Humphrey Luya
- Full name: Humphrey Fleetwood Luya
- Born: 3 February 1918 West Derby, Liverpool, England
- Died: 9 May 2008 (aged 90) Steeton, West Yorkshire, England

Rugby union career
- Position: Lock

International career
- Years: Team / Apps / (Points)
- 1948–49: England / 5 / (0)

= Humphrey Luya =

England international rugby union player

Humphrey Fleetwood Luya (3 February 1918 – 9 May 2008) was an English international rugby union player.

Luya was born in West Derby, Liverpool, and educated at Merchant Taylors' Boys' School.

After joining the Royal Artillery in 1939, Luya served in North Africa during the early stages of World War II. He was captured in 1941 while fighting in Crete and held at the Stalag XVIII-A prisoner of war camp outside Wolfsburg, Austria, before being transferred to Oflag IX-A/H in central Germany. With Russian troops advancing in 1945, Luya and his fellow prisoners were marched out of camp by the Germans and he made a successful escape by bolting into the woods, along with Lieutenant Colonel George Kennard.
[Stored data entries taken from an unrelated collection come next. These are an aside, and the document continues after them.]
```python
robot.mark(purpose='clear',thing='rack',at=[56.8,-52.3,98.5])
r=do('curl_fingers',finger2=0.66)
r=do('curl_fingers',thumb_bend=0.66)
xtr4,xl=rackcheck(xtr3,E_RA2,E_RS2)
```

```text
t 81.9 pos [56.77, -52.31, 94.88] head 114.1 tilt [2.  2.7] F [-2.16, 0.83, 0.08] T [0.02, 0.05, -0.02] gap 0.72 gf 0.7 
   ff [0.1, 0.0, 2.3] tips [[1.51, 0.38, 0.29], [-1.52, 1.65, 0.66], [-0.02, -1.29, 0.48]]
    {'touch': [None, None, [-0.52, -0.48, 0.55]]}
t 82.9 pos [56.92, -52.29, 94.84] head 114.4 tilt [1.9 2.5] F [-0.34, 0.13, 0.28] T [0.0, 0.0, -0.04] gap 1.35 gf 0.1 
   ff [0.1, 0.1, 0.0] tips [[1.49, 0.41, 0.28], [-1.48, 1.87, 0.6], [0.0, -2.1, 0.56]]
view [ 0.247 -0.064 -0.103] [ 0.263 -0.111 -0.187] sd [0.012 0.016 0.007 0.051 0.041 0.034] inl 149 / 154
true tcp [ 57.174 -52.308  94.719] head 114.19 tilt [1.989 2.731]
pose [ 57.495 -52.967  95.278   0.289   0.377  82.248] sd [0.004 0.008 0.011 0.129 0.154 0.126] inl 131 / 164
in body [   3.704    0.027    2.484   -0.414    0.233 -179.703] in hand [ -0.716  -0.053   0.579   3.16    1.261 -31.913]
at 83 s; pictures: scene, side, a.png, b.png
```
They were discovered two-days later by American soldiers, who needed to be talked out of shooting the two blond-haired Britons, having initially believed they were Germans in disguise.

Luya, a Waterloo player both sides of the war, was in the Lancashire-Cheshire representative side which defeated the 1947–48 Wallabies tourists and gained his first England call up for the 1948 Five Nations, replacing former captain Joe Mycock. A lock, Luya was capped five times for England, all in Five Nations fixtures. He had two years as captain of Leeds club Headingley and won three County Championships with Lancashire.